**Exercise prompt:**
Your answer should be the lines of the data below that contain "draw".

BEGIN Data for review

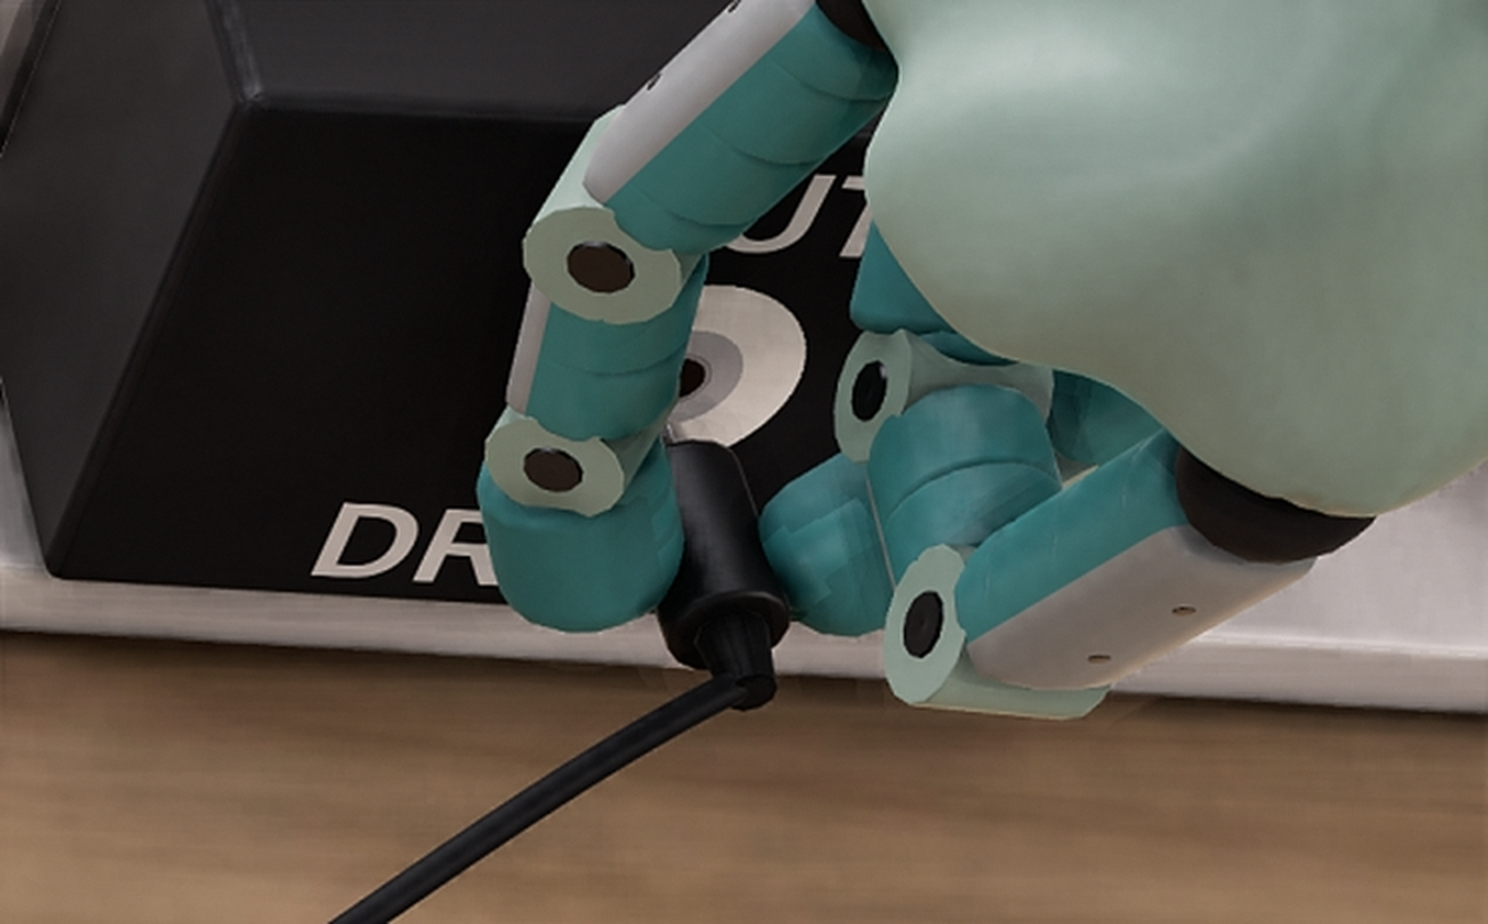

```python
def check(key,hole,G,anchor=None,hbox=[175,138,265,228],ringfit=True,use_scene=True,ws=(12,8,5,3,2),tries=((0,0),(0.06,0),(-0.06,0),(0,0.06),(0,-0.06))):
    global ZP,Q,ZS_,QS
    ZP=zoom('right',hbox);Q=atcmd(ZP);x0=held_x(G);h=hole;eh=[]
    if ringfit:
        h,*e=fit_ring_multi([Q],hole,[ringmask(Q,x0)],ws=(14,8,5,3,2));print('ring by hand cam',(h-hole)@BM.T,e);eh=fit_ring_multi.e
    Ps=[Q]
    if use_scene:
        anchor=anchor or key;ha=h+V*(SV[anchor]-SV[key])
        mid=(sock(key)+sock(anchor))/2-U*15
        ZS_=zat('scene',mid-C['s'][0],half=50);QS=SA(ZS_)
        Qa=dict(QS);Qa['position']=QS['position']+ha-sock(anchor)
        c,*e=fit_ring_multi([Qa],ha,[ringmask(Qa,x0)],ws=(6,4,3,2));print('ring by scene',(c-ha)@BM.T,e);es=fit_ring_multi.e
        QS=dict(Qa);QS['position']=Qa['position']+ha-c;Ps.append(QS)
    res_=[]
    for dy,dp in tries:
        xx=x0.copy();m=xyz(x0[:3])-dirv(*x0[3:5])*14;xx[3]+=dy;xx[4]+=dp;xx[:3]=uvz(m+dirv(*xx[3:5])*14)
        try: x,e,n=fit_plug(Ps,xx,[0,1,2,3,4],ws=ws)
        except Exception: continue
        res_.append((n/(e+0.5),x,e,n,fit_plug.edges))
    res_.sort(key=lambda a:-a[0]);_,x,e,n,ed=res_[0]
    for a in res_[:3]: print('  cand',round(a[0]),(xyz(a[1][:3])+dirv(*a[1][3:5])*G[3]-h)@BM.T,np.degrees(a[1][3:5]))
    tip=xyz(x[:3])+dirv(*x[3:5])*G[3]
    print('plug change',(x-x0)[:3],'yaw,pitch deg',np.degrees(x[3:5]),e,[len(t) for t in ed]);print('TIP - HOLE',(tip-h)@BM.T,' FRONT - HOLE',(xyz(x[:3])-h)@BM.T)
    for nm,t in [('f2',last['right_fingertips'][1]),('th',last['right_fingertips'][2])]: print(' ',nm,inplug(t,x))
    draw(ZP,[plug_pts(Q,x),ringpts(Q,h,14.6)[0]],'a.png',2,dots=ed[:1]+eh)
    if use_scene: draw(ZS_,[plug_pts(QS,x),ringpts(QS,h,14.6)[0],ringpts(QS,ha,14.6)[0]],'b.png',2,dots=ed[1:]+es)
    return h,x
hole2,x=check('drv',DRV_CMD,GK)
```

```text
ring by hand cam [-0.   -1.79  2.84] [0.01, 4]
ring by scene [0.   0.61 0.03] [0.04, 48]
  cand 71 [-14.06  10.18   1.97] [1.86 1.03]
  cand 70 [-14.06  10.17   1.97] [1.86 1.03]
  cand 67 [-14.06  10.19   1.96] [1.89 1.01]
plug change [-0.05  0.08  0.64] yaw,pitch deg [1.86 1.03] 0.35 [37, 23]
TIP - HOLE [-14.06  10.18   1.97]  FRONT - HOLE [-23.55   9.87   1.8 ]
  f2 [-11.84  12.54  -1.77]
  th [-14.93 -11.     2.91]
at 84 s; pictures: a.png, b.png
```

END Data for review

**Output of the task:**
    draw(ZP,[plug_pts(Q,x),ringpts(Q,h,14.6)[0]],'a.png',2,dots=ed[:1]+eh)
    if use_scene: draw(ZS_,[plug_pts(QS,x),ringpts(QS,h,14.6)[0],ringpts(QS,ha,14.6)[0]],'b.png',2,dots=ed[1:]+es)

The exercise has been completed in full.